К героям нечего было и идти. Герои были сами голы как соколы и питались какими-то инструкциями и желтой крупой, в которой попадались небольшие красивые камушки вроде аметистов.
Я оказался как раз посредине обеих групп, и совершенно ясно и просто предо мною лег лотерейный билет с надписью — смерть. Увидев его, я словно проснулся. Я развил энергию, неслыханную, чудовищную. Я не погиб, несмотря на то что удары сыпались на меня градом, и при этом с двух сторон. Буржуи гнали меня, при первом же взгляде на мой костюм, в стан пролетариев. Пролетарии выселяли меня с квартиры на том основании, что если я и не чистой воды буржуй, то, во всяком случае, его суррогат. И не выселили. И не выселят. Смею вас заверить. Я перенял защитные приемы в обоих лагерях. Я оброс мандатами, как собака шерстью, и научился питаться мелкокоротной разноцветной кашей. Тело мое стало худым и жилистым, сердце — железным, глаза — зоркими.

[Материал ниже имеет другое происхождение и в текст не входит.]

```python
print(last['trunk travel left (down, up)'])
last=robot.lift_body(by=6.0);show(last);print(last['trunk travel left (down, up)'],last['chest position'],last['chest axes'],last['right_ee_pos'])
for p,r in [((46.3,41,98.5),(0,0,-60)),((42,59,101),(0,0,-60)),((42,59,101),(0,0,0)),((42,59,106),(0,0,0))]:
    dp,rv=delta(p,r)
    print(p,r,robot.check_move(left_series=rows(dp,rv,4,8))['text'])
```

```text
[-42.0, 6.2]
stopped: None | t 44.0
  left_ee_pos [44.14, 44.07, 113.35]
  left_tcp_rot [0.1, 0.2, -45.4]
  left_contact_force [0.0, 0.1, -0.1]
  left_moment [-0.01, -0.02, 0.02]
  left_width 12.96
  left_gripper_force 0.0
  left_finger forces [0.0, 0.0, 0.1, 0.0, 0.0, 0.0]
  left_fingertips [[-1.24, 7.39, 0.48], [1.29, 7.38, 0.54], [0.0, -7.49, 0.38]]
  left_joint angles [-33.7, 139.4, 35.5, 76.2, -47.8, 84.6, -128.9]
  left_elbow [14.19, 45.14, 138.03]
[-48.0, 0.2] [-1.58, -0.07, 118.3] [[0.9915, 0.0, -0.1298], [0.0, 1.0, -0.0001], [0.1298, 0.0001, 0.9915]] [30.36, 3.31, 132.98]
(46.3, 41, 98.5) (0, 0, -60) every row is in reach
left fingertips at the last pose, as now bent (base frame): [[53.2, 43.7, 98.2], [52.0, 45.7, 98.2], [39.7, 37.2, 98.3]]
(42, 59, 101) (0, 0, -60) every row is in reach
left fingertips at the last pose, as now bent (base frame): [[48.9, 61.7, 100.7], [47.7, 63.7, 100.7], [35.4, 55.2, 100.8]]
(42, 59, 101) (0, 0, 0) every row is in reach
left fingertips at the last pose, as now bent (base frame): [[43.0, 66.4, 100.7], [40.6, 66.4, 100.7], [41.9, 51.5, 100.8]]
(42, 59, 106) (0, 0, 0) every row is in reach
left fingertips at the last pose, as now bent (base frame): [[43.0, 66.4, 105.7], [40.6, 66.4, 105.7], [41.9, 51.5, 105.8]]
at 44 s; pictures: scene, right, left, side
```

Я — закален.
Закаленный, с удостоверениями в кармане, в драповой дерюге, я шел по Москве и видел панораму. Окна были в пыли. Они были заколочены. Но кое-где уже торговали пирожками. На углах обязательно помещалась вывеска «Распределитель М…». Убейте меня, и до сих пор не знаю, что в них распределяли. Внутри не было ничего, кроме паутины и сморщенной бабы в шерстяном платке с дырой на темени. Баба, как сейчас помню, взмахивала руками и сипло бормотала:
— Заперто, заперто, и никого, товарищ, нетути!
И после этого провалилась в какой-то люк.
Возможно, что это были героические времена, но это были голые времена.